Mahfuz çeşitli mülakatlarında da dindar ve disiplinli bir ailede büyüdüğünü kaydeder, hatta açıktır ki Kahire Üçlemesi’ndeki evin küçük oğlu Kemal, yazarın bizzat kendisini sembolize eder. Mahfuz, Saray Yolu’nda, evin ortanca oğlu ve hukuk fakültesi talebesi Fehmi’ye İngiliz karşıtlığı temalı ateşli milliyetçi söylevler verdirir ve onu hem gösterilerin hem çatışmaların içine sokarken, kardeşi 8-9 yaşlarındaki Kemal’i de hayran hayran ağabeyine gıpta ederken tasvir eder.
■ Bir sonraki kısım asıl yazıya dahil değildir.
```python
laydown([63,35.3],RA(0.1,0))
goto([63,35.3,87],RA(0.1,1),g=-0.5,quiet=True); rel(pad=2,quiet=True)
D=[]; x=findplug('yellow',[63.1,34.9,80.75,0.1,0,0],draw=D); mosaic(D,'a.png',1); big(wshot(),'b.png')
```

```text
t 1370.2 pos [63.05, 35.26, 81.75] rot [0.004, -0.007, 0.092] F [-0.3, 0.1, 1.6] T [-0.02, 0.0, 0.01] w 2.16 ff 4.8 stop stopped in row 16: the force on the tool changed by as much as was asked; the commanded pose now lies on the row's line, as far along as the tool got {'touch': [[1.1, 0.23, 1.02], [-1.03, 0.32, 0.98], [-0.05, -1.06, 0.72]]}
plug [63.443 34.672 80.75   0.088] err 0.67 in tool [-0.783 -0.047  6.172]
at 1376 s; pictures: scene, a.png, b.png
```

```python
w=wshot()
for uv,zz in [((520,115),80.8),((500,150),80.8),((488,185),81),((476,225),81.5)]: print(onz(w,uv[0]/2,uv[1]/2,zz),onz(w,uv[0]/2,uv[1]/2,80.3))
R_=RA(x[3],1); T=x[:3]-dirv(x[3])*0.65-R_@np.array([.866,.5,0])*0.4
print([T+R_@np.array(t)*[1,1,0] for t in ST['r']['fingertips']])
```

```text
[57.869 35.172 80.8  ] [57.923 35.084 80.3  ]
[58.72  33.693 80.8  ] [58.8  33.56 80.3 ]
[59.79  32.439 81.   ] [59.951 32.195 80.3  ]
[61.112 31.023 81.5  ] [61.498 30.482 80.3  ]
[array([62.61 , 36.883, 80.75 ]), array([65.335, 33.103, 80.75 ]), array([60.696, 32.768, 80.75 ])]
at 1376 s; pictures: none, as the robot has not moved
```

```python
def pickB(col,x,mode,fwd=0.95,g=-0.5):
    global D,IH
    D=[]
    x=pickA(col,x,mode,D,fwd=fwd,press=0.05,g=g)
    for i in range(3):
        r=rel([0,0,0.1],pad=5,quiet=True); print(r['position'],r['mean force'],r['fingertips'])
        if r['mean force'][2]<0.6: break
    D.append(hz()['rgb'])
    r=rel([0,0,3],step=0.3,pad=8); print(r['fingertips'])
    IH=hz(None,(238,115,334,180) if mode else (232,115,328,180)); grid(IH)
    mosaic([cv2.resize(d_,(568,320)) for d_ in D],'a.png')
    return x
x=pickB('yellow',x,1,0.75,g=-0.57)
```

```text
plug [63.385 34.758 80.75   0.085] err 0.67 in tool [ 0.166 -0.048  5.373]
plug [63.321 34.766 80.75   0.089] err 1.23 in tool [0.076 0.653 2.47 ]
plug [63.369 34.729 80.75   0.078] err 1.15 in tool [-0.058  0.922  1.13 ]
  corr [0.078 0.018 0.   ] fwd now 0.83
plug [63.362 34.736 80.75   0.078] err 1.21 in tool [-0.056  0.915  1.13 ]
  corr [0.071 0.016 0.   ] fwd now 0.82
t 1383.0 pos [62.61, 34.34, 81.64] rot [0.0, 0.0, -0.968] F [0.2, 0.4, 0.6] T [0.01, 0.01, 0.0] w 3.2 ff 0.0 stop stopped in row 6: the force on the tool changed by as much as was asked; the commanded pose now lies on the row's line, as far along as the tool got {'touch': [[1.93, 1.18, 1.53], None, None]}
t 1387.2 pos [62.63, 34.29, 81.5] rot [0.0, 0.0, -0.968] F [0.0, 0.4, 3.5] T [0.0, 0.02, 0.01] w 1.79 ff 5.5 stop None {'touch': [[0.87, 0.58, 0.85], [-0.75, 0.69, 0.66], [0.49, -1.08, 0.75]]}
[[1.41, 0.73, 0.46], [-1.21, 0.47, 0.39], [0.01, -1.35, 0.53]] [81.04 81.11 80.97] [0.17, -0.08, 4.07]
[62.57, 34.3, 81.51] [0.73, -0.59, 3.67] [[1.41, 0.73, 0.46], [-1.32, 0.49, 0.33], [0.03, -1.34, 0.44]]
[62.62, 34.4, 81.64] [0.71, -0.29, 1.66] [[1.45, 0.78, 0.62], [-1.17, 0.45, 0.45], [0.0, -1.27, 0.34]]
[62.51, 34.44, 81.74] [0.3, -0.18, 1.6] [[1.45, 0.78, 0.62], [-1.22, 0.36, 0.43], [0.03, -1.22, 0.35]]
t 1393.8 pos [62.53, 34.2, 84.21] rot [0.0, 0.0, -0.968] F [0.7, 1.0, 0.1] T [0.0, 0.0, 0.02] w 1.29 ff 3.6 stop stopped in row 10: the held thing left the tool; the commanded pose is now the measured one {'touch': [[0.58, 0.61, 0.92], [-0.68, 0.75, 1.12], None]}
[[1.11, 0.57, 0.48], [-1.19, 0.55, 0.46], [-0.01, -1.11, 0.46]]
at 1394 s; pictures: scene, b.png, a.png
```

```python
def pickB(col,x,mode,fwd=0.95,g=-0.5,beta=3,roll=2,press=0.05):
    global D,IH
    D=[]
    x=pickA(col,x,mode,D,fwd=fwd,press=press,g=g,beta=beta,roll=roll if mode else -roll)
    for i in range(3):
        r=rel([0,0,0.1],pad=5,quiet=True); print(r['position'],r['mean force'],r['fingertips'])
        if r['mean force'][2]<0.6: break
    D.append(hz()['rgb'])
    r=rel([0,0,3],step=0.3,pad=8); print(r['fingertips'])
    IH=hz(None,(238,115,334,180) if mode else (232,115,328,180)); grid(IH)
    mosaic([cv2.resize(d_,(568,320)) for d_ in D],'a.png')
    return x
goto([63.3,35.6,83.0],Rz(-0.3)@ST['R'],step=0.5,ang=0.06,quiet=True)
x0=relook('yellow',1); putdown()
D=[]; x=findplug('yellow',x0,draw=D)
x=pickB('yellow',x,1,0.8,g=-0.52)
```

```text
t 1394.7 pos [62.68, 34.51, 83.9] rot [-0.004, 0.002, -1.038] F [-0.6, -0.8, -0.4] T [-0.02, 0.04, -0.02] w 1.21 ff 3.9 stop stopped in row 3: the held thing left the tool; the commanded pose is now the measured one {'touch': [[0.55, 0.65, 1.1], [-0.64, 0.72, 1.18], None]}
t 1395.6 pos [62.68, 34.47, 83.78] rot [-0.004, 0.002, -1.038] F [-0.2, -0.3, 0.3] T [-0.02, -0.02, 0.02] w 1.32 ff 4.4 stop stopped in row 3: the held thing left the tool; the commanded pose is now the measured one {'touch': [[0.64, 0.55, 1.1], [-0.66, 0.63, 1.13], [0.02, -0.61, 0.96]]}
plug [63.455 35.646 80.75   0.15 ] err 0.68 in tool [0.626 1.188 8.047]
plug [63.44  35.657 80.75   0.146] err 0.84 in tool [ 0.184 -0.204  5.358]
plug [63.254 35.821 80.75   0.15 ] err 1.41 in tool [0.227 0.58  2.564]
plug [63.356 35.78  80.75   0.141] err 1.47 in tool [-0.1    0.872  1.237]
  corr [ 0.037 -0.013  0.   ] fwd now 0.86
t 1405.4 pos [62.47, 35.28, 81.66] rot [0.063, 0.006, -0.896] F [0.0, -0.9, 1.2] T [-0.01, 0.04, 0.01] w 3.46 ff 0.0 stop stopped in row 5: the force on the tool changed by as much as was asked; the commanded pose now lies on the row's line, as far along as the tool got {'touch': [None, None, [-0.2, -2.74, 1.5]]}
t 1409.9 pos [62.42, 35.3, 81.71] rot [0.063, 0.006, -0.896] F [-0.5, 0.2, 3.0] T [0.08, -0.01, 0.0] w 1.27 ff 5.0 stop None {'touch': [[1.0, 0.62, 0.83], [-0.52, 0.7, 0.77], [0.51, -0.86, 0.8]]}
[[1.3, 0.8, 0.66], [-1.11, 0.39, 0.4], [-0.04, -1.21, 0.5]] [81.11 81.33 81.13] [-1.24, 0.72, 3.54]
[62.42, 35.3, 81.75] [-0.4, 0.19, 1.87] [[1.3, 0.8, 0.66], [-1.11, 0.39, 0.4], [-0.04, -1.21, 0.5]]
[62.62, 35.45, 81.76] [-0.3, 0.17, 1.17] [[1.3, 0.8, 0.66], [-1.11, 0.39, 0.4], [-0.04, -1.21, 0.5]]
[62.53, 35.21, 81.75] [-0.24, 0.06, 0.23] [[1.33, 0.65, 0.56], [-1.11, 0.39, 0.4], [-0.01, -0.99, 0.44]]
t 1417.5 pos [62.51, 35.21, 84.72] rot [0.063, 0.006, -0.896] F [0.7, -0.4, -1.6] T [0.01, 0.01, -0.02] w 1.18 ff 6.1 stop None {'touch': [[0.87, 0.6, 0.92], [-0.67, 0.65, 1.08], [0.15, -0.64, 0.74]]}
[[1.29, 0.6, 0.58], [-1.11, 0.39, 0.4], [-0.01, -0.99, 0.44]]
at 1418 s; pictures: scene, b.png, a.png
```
O sıralarda Mahfuz da okul çağında küçük bir çocuktur, 8-9 yaşlarındadır ve İngiliz işgali altındaki Kahire’deki evlerinde babasının her ne olursa olsun meseleyi bir şekilde, dönemin milliyetçi liderleri Sa’d Zağlul, Muhammed Ferid veya Mustafa Kamil’e bağladığını zikreder. Kitapta ise bu milliyetçi geleneği övgü dolu sözlerle anarken, Ahmed el-Arâbî Paşa’dan sonra kesintiye uğrayan İngiliz sömürgeciliği karşıtı mücadelenin Zağlul’un önderliğinde yeniden canlanmasını adeta neşeyle tasvir eder.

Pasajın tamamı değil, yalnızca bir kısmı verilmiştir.